Repentance and grace are the way back for us and our children not the assertion of emotional fact above God’s Word.

Nor can it stop there if there are to be so many concessions to ‘emotional fact’. The little country parish must eventually remove its veto on practising homosexuals. This, by now, must be clear to the Archbishop of Canterbury. His experience at Lambeth 98 was shattering. Having led a victorious and overwhelming majority to victory in the homosexuality debate, he was taken aside by a goodly number of outraged English bishops and, to the sound effects of a major queenie fit from predictable chaplains, metaphorically shafted. Churchill, in the1945 election, could have received no greater reverse. George’s sotto voce dialogue and private meetings since show that he has no wish to encounter such ‘emotional fact’ head on again in a hurry. He will be able to save face and retire but his successor will not be so lucky.

Doctrinal Democracy

As my wife works for television and I work for the Church our house will probably has above average contact and friendship with homosexuals (practising and celibate). Our Christian beliefs have never diminished our friendship or restricted our conversations. We have avoided a patronizing toleration and comfortable pretence. The differences are open and not reconcilable outside the mercy of God. That will not change, and our friends respect that. But those who try to live the Christian life in the midst of their particular temptation see how easily the Church has been shifted by other people’s emotional needs and lobbying. If ‘emotional facts’ can modify the Word of God for other people, ‘Why not me?’ they will reasonably ask.

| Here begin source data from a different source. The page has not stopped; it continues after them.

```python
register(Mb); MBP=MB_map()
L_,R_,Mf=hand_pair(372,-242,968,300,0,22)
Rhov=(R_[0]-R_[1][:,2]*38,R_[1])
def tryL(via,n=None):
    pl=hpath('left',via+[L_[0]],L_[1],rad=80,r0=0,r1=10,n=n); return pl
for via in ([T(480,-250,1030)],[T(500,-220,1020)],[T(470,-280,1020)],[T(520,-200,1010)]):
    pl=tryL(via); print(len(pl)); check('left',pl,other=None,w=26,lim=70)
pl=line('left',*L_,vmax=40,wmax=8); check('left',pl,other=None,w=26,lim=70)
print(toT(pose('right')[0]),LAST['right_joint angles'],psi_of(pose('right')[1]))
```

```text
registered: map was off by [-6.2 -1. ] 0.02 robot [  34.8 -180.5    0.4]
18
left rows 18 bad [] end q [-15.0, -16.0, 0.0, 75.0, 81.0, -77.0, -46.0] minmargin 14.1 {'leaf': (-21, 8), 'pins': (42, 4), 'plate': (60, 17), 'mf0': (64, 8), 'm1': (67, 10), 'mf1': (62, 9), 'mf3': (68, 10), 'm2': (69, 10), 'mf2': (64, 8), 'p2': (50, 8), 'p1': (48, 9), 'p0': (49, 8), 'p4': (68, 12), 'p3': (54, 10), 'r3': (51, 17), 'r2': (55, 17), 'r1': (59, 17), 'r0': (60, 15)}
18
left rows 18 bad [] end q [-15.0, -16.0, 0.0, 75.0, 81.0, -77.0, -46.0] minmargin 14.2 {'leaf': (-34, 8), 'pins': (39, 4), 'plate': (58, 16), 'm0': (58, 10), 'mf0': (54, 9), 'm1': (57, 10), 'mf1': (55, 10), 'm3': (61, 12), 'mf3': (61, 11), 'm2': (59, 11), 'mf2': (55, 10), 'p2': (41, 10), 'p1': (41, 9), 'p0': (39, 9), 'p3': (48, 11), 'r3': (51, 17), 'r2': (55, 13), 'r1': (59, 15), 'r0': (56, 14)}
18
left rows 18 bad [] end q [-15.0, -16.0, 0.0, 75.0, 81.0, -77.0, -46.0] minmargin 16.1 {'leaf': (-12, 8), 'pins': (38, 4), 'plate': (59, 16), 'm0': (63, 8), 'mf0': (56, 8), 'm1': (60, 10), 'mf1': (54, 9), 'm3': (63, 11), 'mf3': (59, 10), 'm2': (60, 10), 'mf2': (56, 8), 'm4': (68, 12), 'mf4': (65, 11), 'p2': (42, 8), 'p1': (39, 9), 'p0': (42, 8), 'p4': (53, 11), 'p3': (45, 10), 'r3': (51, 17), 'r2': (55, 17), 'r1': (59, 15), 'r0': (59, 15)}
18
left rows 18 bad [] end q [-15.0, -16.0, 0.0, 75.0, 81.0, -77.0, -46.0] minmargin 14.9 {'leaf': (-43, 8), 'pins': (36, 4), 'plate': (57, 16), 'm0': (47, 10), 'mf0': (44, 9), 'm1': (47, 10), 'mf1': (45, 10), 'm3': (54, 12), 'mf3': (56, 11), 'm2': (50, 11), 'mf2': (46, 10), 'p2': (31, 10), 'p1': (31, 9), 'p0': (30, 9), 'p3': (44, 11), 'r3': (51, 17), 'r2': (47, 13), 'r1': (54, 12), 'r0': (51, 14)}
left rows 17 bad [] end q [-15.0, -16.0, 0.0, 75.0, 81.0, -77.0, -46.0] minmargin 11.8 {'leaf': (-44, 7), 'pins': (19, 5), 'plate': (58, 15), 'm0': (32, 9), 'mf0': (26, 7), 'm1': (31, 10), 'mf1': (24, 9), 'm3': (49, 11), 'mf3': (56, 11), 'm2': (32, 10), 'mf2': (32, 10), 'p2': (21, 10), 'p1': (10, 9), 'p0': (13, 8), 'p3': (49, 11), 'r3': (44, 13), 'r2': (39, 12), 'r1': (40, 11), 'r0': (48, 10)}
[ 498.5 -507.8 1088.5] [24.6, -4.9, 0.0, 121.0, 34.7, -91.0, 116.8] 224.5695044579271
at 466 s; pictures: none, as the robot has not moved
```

They will have observed the trend towards ‘doctrinal democracy’ – or to put it more bluntly, if enough people do it, the Church can’t preach against it.

Much more serious is the churches shameful silence on the fate of the unborn child. When was the last time you heard or read an Anglican bishop or priest attacking this country’s wicked laws? The reason is simple. Six million abortions in 33 years means an awful lot of women in the pews have gone through it. The emotional reasoning is therefore that we dare not mention it. By our silence we prevent the next generation from hearing the Word of God and refuse to offer our womenfolk (almost as much victims of the abortion industry as their lost children) the release of penitence and the reconciliation of the requiem. Those who have had the courage to go through that barrier know the incredible liberties on offer and the joy of God’s forgiveness. Who will love God most? ‘The one to whom most is forgiven’ is not the answer to a scriptural riddle but a living reality in the lives of these women.

In all these instances the ‘emotional facts’ are plain contrary to the Word of God and, as such, any spiritual intuition that flows therefrom we can know, with certainty, is not of the Holy Spirit. To invest our fragile and fluctuating human feelings with greater authority than the revealed Word of God is to imbibe a toxic cocktail of pride and idolatry. In an individual it is the path to breakdown. In a Church it is the fast-track to disorder, decline and judgment. It may not be comfortable to stand where scriptural Christians stand, but if we are serious about salvation we can do no other.